134. Gas Station
There are N gas stations along a circular route, where the amount of gas at station i is gas[i].
You have a car with an unlimited gas tank and it costs cost[i] of gas to travel from station i to its next
station (i+1). You begin the journey with an empty tank at one of the gas stations.
Return the starting gas station's index if you can travel around the circuit once in the clockwise
direction, otherwise return -1.
Note:
If there exists a solution, it is guaranteed to be unique.

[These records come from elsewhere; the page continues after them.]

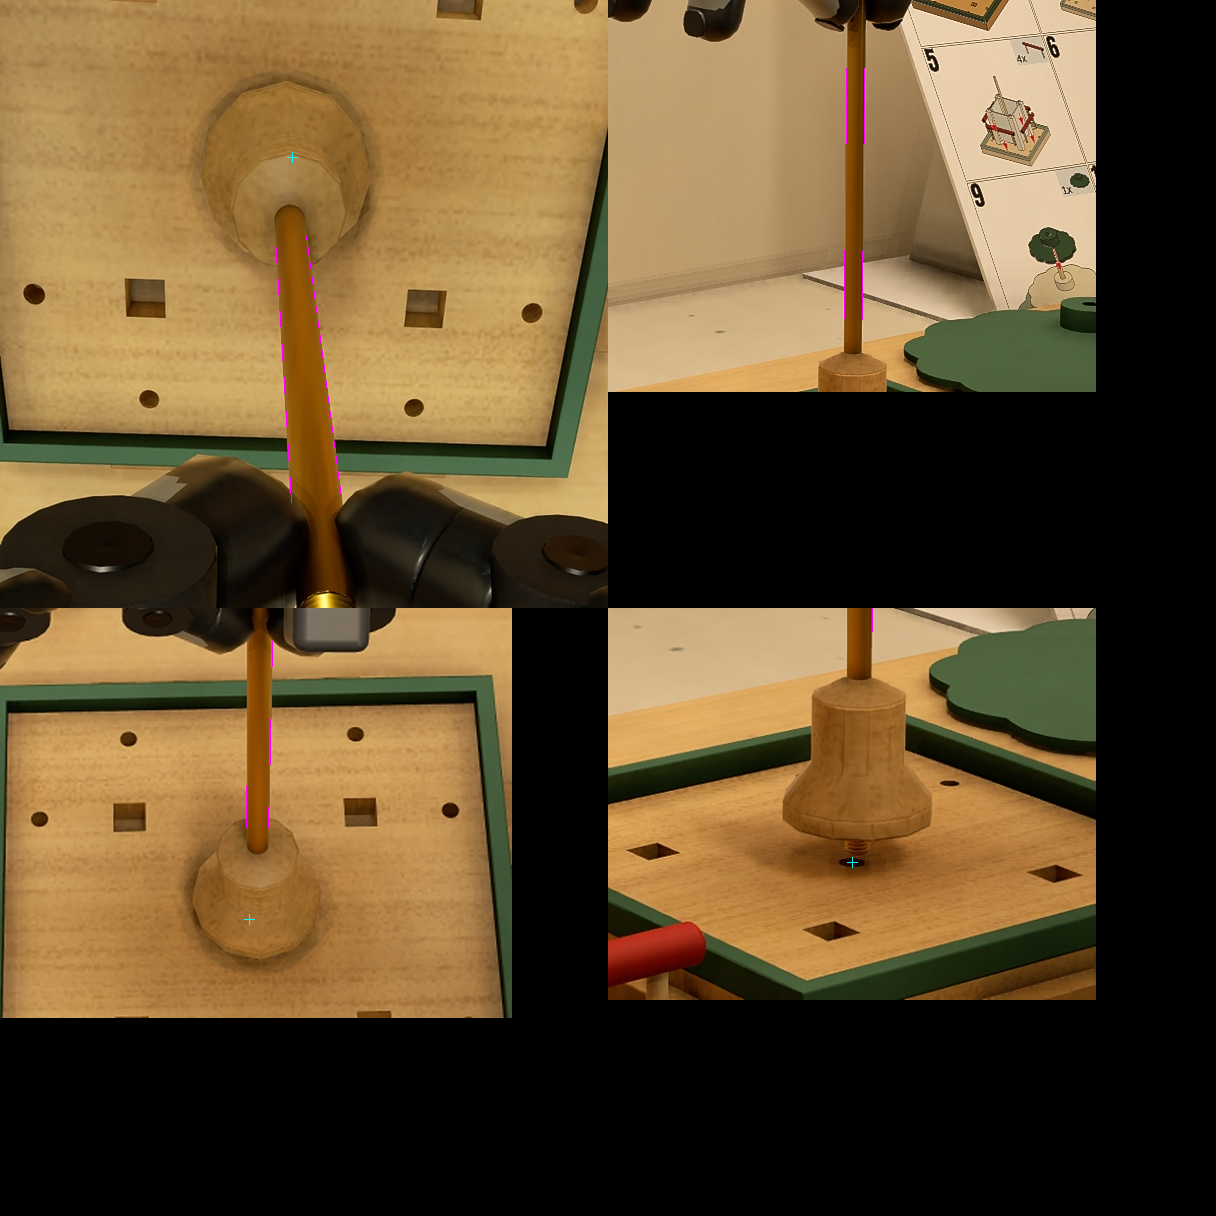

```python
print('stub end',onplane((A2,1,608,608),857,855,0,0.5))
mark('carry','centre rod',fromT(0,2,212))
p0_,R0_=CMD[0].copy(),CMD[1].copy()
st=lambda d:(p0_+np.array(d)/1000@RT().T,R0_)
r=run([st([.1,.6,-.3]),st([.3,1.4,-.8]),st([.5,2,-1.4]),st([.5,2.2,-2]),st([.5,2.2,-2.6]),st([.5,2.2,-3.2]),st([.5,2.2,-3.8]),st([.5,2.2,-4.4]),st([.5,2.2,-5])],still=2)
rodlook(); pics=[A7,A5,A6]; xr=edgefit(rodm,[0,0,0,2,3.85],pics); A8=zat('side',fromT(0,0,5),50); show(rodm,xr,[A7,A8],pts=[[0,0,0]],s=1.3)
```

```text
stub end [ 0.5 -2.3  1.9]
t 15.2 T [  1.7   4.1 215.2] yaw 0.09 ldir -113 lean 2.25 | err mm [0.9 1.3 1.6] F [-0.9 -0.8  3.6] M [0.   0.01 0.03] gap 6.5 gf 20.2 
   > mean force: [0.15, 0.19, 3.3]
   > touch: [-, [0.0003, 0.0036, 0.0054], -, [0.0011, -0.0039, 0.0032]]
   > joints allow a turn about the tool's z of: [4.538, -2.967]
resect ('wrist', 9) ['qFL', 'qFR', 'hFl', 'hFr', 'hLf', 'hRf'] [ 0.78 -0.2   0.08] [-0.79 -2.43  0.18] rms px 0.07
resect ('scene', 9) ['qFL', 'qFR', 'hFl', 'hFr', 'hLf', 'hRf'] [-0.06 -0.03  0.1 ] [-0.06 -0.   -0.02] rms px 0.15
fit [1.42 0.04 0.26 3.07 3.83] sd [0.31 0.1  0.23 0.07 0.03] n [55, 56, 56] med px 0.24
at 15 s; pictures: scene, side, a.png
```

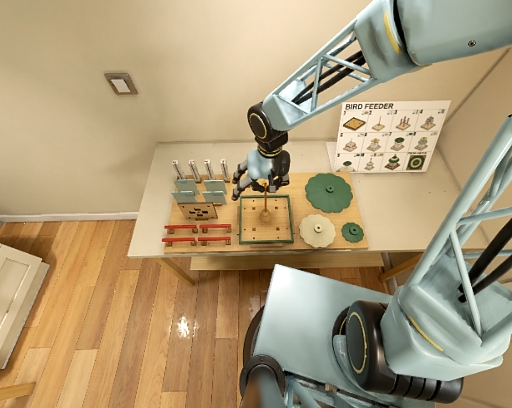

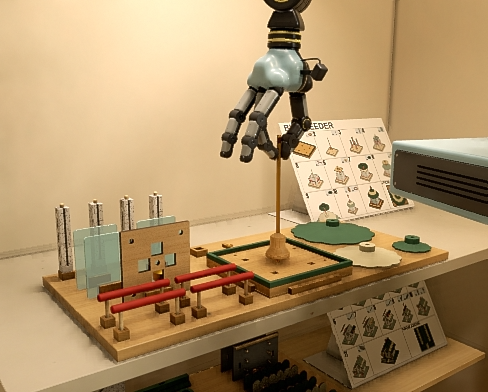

Both input arrays are non-empty and have the same length.
Each element in the input arrays is a non-negative integer.
Example 1:
Input:
gas = [1,2,3,4,5]
cost = [3,4,5,1,2]
Output: 3
Explanation:
Start at station 3 (index 3) and fill up with 4 unit of gas. Your tank = 0 + 4 = 4
Travel to station 4. Your tank = 4 - 1 + 5 = 8
Travel to station 0. Your tank = 8 - 2 + 1 = 7
Travel to station 1. Your tank = 7 - 3 + 2 = 6
Travel to station 2. Your tank = 6 - 4 + 3 = 5
Travel to station 3. The cost is 5. Your gas is just enough to travel back to station 3.

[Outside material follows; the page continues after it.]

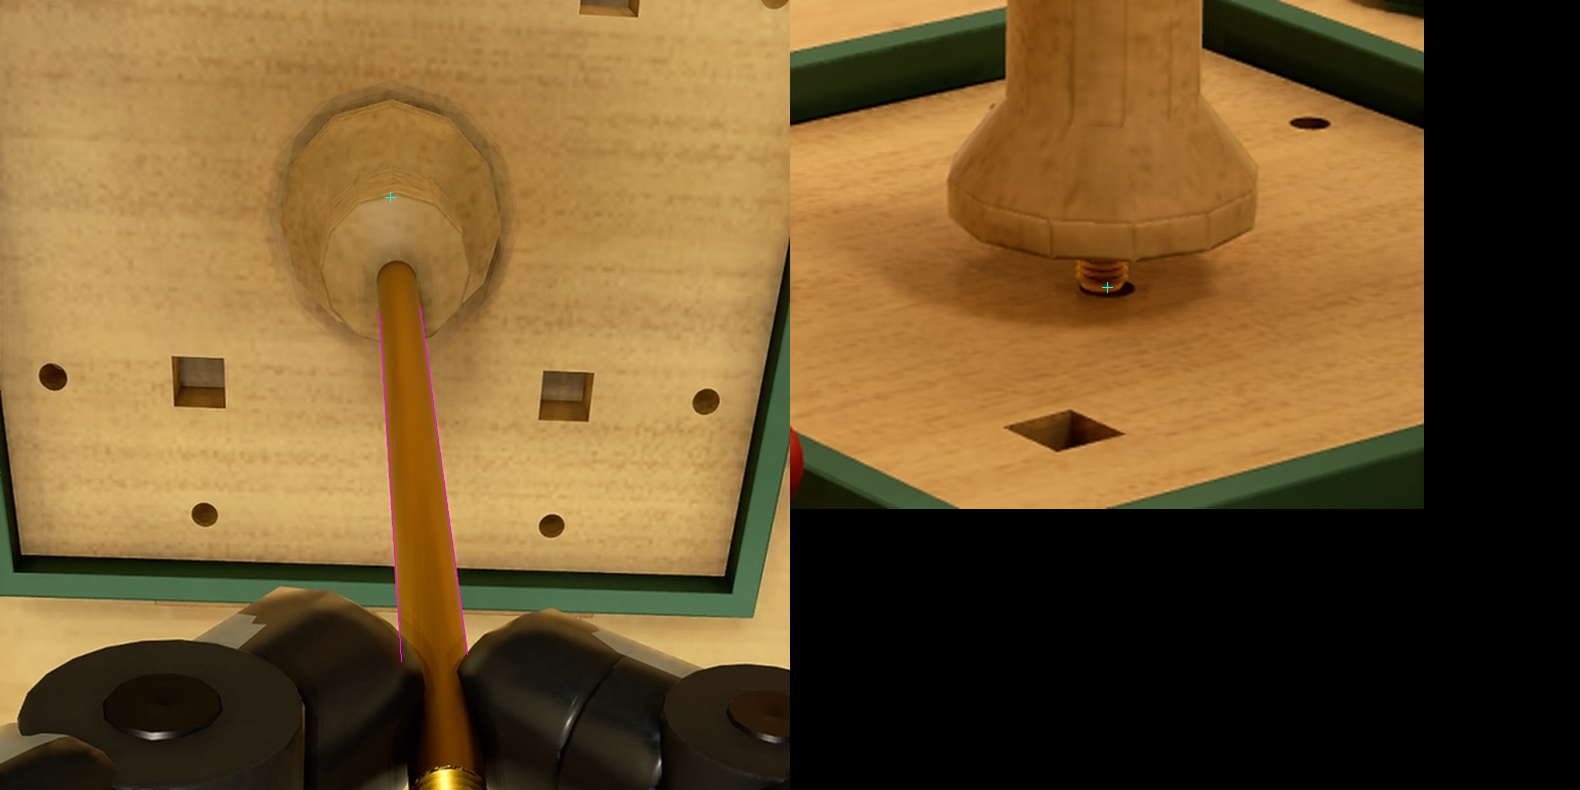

Therefore, return 3 as the starting index.
- One pass
Key: If it’s not able to travel from i to j, then it’s also not albe to travel from k to j, where k is in [i,j) So started at i and failed at j, the next possible starting station will be j+1
public int canCompleteCircuit(int[] gas, int[] cost) {
int totalGas = gas[0], currGas = gas[0], start = 0;
for(int i = 1; i < gas.length; i++) {
if(currGas < cost[i-1]) {
start = i;
currGas = gas[i];
} else {
currGas += gas[i] - cost[i-1];
}
totalGas += gas[i] - cost[i-1];
}
totalGas -= cost[cost.length-1];
if(totalGas < 0) return -1;
return start;
}